William (Bible Bill) Aberhart and Social Credit Monetary Theory in Practice

On Aug. 22, 1935, William (Bible Bill) Aberhart swept into power in Alberta, taking 56 of the provincial legislature’s 63 seats, on his promise to pay “social credit” dividends to every Albertan. A Social Credit government, he said, would pay $25 a month to everyone over 21 (and lesser amounts to everyone under 21) – a pledge of windfall purchasing power equal (adjusted for inflation) to $402 a month for every adult in the province.

Sophisticated people in the rest of the country sniffed and sneered, and the Socreds became the party of “funny money.” But there’s profound irony in this enduring insult. The Bank of Canada, which opened its doors the same year, now more or less performs for the nation the very function that Bible Bill promised for Alberta.

John Maynard Keynes understood the revolutionary implication of Social Credit and paid explicit tribute to it. Indeed, he named Major C.H. Douglas, the British engineer who promulgated Social Credit theory, as one of his four “brave heretics,” dissident economic theorists who (Keynes said) could have a more enduring influence on the world than Karl Marx himself.

Douglas (1879-1952) based Social Credit theory on the fact that banks get to create money out of thin air when they lend out people’s deposits – and get to keep the interest they collect on them.
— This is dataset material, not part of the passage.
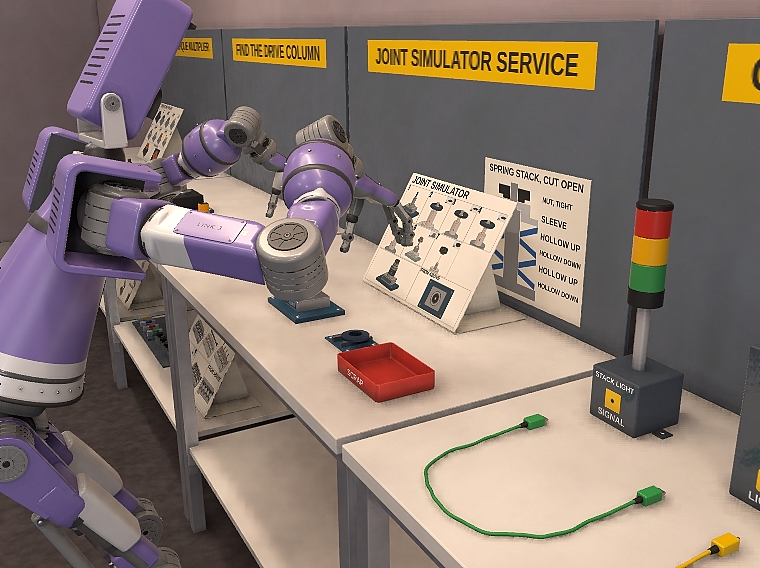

Whose money was this? It was, Douglas said, the people’s money. Therefore, governments should capture these profits and give them directly to the people – either as credit or cash.

From this perspective, Douglas was as much the radical socialist reformer as Keynes’s three other “brave heretics”:

British economist John Hobson (1858-1940), a prolific writer in the Christian Socialist tradition (with more than 50 published books) who advocated the dispersal of a country’s “excess savings” through confiscatory income taxes.

German economist Silvio Gessel (1862-1930), an anarchist who advocated the nationalization of all money (and who served as finance minister for seven days in the “Soviet republic” that briefly seized power in Bavaria in 1919).

English chemist Frederick Soddy (1877-1956), winner of the 1921 Nobel Prize for chemistry (for his discovery of the existence of isotopes), pioneer in the study of radioactivity at McGill University (with Ernest Rutherford) and proponent of three radical economic reforms: (1) abandoning the gold standard; (2) allowing currency exchange rates to float, and (3) using government “benefits” as a macroeconomic policy tool to either speed up an economy or slow it down.

Along with parts of the programs of Douglas, Hobson and Gessel, all three fundamental components of Soddy’s “scientific economics” are now the stuff of conventional, everyday Keynesian economics.

Back in Alberta, in the worst days of the Great Depression, Bible Bill Aberhart couldn’t implement his Social Credit creed. (Among the expert European advisers he hired as consultants was Gessel, the most radical of Keynes’s “brave heretics.”) The Supreme Court, quite properly, disallowed all of the Social Credit legislation, which sought to place national banks under provincial control – and which also sought to imprison people who might subvert the Socred revolution. (Further still, Social Credit was notoriously anti-Semitic – but then, some historians say, so was Keynes.) Yet, the Supreme Court had no problem when the federal government effectively put the national banks under federal control for the same “social credit” objective.

Graham Towers, first governor of the Bank of Canada, conceded the point when he appeared before a parliamentary committee in 1939: “The primary function of a central bank is the control of the commercial banks’ cash reserves.” For all practical purposes, government control of cash reserves is government control of credit. Raise the percentage of people’s deposits that banks are required to hold as reserves, and the banks get to create less new money; lower the percentage, and the banks get to create more new money. (In the 1990s, the Bank of Canada lowered the percentage to zero.)

Douglas, the funny-money theorist, proposed that governments end the Depression by expanding credit, by printing more money and by spreading it around. By this criteria, Social Credit dogma now governs the country and much of the affluent world. Douglas, though, would have preferred a more populist distribution of the wealth: Give the credit and the cash directly to the people – and let the banks fail.